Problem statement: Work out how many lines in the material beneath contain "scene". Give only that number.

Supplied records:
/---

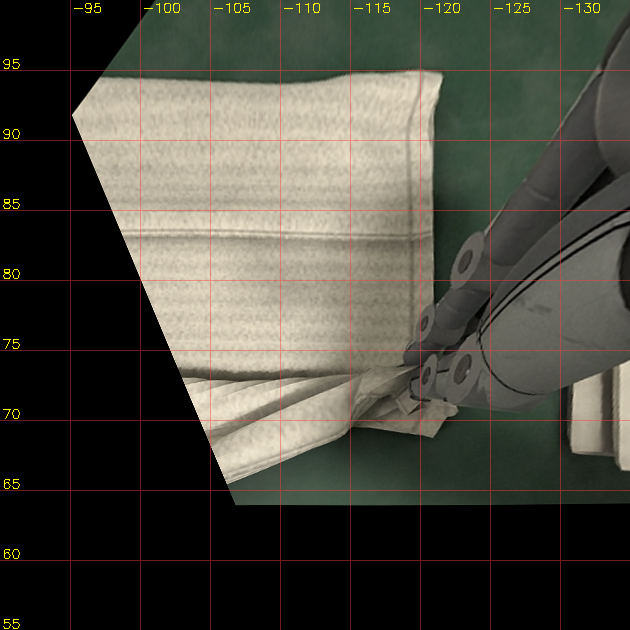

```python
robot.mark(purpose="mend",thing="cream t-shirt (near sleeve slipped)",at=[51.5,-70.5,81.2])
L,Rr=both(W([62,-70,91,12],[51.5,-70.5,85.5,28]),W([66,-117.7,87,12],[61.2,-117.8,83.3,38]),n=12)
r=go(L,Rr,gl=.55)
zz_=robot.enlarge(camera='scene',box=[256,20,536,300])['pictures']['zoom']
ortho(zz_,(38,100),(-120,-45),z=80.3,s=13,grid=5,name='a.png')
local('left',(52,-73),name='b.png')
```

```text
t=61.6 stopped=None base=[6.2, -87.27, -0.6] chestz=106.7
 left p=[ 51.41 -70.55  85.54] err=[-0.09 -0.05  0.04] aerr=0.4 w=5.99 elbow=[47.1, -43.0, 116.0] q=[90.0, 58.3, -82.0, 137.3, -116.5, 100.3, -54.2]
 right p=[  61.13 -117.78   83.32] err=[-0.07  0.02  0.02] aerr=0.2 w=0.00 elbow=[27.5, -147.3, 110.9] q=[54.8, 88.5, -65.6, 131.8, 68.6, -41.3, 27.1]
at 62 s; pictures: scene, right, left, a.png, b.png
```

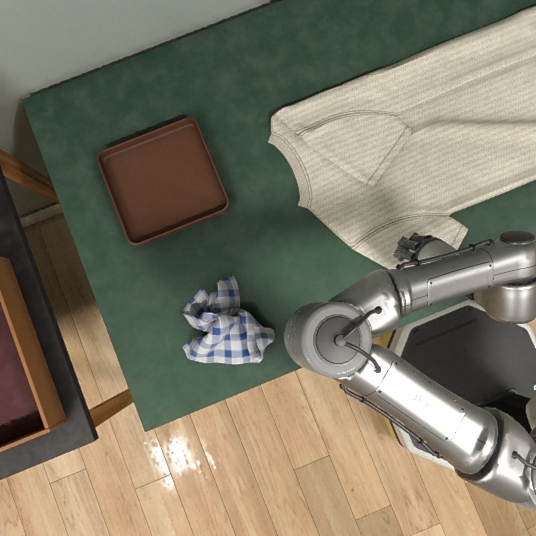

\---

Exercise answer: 2